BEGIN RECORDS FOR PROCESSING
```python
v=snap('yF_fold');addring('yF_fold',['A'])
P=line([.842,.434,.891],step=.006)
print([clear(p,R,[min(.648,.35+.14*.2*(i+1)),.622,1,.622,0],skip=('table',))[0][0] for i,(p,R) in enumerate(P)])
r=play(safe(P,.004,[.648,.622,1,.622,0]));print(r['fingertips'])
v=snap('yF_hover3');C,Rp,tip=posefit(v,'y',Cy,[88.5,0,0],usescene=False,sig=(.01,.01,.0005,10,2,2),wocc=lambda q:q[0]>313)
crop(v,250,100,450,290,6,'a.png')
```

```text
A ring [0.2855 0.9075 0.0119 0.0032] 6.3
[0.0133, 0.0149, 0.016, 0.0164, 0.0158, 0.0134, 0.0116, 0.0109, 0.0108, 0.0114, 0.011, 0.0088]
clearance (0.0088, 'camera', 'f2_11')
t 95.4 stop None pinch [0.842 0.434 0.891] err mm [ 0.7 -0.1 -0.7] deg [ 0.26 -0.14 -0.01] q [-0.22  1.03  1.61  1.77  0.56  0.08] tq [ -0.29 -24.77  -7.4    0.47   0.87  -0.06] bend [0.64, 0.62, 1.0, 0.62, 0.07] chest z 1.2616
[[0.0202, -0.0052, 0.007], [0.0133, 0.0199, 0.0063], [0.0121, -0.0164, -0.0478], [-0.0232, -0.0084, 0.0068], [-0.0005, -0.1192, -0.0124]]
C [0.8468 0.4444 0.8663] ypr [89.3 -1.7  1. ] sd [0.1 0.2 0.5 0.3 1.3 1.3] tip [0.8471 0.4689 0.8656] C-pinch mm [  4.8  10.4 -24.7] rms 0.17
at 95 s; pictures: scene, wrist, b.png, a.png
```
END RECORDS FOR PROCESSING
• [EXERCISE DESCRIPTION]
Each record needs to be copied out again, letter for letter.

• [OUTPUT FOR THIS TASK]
```python
v=snap('yF_fold');addring('yF_fold',['A'])
P=line([.842,.434,.891],step=.006)
print([clear(p,R,[min(.648,.35+.14*.2*(i+1)),.622,1,.622,0],skip=('table',))[0][0] for i,(p,R) in enumerate(P)])
r=play(safe(P,.004,[.648,.622,1,.622,0]));print(r['fingertips'])
v=snap('yF_hover3');C,Rp,tip=posefit(v,'y',Cy,[88.5,0,0],usescene=False,sig=(.01,.01,.0005,10,2,2),wocc=lambda q:q[0]>313)
crop(v,250,100,450,290,6,'a.png')
```

```text
A ring [0.2855 0.9075 0.0119 0.0032] 6.3
[0.0133, 0.0149, 0.016, 0.0164, 0.0158, 0.0134, 0.0116, 0.0109, 0.0108, 0.0114, 0.011, 0.0088]
clearance (0.0088, 'camera', 'f2_11')
t 95.4 stop None pinch [0.842 0.434 0.891] err mm [ 0.7 -0.1 -0.7] deg [ 0.26 -0.14 -0.01] q [-0.22  1.03  1.61  1.77  0.56  0.08] tq [ -0.29 -24.77  -7.4    0.47   0.87  -0.06] bend [0.64, 0.62, 1.0, 0.62, 0.07] chest z 1.2616
[[0.0202, -0.0052, 0.007], [0.0133, 0.0199, 0.0063], [0.0121, -0.0164, -0.0478], [-0.0232, -0.0084, 0.0068], [-0.0005, -0.1192, -0.0124]]
C [0.8468 0.4444 0.8663] ypr [89.3 -1.7  1. ] sd [0.1 0.2 0.5 0.3 1.3 1.3] tip [0.8471 0.4689 0.8656] C-pinch mm [  4.8  10.4 -24.7] rms 0.17
at 95 s; pictures: scene, wrist, b.png, a.png
```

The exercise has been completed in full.